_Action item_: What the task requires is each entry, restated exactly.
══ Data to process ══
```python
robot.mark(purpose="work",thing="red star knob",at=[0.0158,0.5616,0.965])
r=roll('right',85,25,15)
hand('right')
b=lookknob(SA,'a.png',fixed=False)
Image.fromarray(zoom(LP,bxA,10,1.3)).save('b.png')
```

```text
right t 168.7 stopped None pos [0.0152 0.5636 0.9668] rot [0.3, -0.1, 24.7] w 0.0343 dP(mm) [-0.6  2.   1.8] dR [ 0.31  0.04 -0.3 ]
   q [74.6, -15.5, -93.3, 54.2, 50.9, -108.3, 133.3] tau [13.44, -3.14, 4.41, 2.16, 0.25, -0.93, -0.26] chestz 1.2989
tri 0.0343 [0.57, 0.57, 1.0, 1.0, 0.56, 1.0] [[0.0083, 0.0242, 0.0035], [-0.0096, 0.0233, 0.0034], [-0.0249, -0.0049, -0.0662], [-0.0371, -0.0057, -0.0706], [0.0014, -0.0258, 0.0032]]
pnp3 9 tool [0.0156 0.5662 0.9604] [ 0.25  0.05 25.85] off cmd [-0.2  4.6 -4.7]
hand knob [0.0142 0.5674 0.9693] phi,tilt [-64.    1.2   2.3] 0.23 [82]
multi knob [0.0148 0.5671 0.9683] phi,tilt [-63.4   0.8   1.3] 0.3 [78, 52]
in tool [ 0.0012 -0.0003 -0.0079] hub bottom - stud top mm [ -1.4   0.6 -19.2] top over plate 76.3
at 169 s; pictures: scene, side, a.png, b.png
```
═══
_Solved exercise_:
```python
robot.mark(purpose="work",thing="red star knob",at=[0.0158,0.5616,0.965])
r=roll('right',85,25,15)
hand('right')
b=lookknob(SA,'a.png',fixed=False)
Image.fromarray(zoom(LP,bxA,10,1.3)).save('b.png')
```

```text
right t 168.7 stopped None pos [0.0152 0.5636 0.9668] rot [0.3, -0.1, 24.7] w 0.0343 dP(mm) [-0.6  2.   1.8] dR [ 0.31  0.04 -0.3 ]
   q [74.6, -15.5, -93.3, 54.2, 50.9, -108.3, 133.3] tau [13.44, -3.14, 4.41, 2.16, 0.25, -0.93, -0.26] chestz 1.2989
tri 0.0343 [0.57, 0.57, 1.0, 1.0, 0.56, 1.0] [[0.0083, 0.0242, 0.0035], [-0.0096, 0.0233, 0.0034], [-0.0249, -0.0049, -0.0662], [-0.0371, -0.0057, -0.0706], [0.0014, -0.0258, 0.0032]]
pnp3 9 tool [0.0156 0.5662 0.9604] [ 0.25  0.05 25.85] off cmd [-0.2  4.6 -4.7]
hand knob [0.0142 0.5674 0.9693] phi,tilt [-64.    1.2   2.3] 0.23 [82]
multi knob [0.0148 0.5671 0.9683] phi,tilt [-63.4   0.8   1.3] 0.3 [78, 52]
in tool [ 0.0012 -0.0003 -0.0079] hub bottom - stud top mm [ -1.4   0.6 -19.2] top over plate 76.3
at 169 s; pictures: scene, side, a.png, b.png
```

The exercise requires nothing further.